Hiring is strong, wages are advancing at a fast pace, and the housing market has pushed through a rough patch. The benchmark lending rate is lower than inflation, an indicator that the economy is unconstrained by the cost of money, and the Canadian dollar is about three per cent lower than it was a year ago and about nine per cent lower than two years ago. Rate cuts by the Federal Reserve have pushed bond yields lower not only in the U.S., but around the world, including Canada.

That existing stimulus separates Canada from some of the countries where central banks have been cutting interest rates. Lower borrowing costs would spur new lending at a time when household and corporate debt already is at elevated levels. Most of Canada’s trade is with the United States, where domestic spending is strong, providing an additional buffer against the global slowdown.

“We do not see the need for the BoC to rush into rate-cut mode,” Sébastien Lavoie and Dominque Lapointe of Laurentian Bank told their clients last week in a note. “Trade tensions could ease. Germany, China, and the U.S. could announce fiscal stimulus measures. Additionally, Canada is already importing lower financing rates because of the global race to the bottom in bond yields.”

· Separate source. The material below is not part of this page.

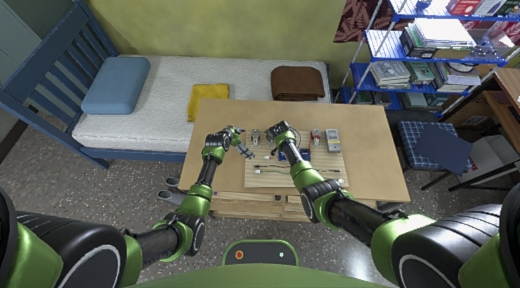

Most analysts and traders assumed the Bank of Canada would leave interest rates unchanged this week, while setting itself up to cut at meetings in October or December at the latest. The assumption is that the negative effects of the trade wars will eventually consume Canada the way they have countries such as Australia, Germany, and South Korea.

The Bank of Canada indicated that it’s constrained in taking out insurance against a global downturn by elevated levels of private debt. Policy makers noted that resurgent demand for home loans, “could add to already-high household debt levels, although mortgage underwriting rules should help to contain the buildup of vulnerabilities.”

Still, they were clear that the trade wars will determine the path of interest rates for the foreseeable future.

“As the bank works to update its projection in light of incoming data, Governing Council will pay particular attention to global developments and their impact on the outlook for Canadian growth and inflation,” the statement said.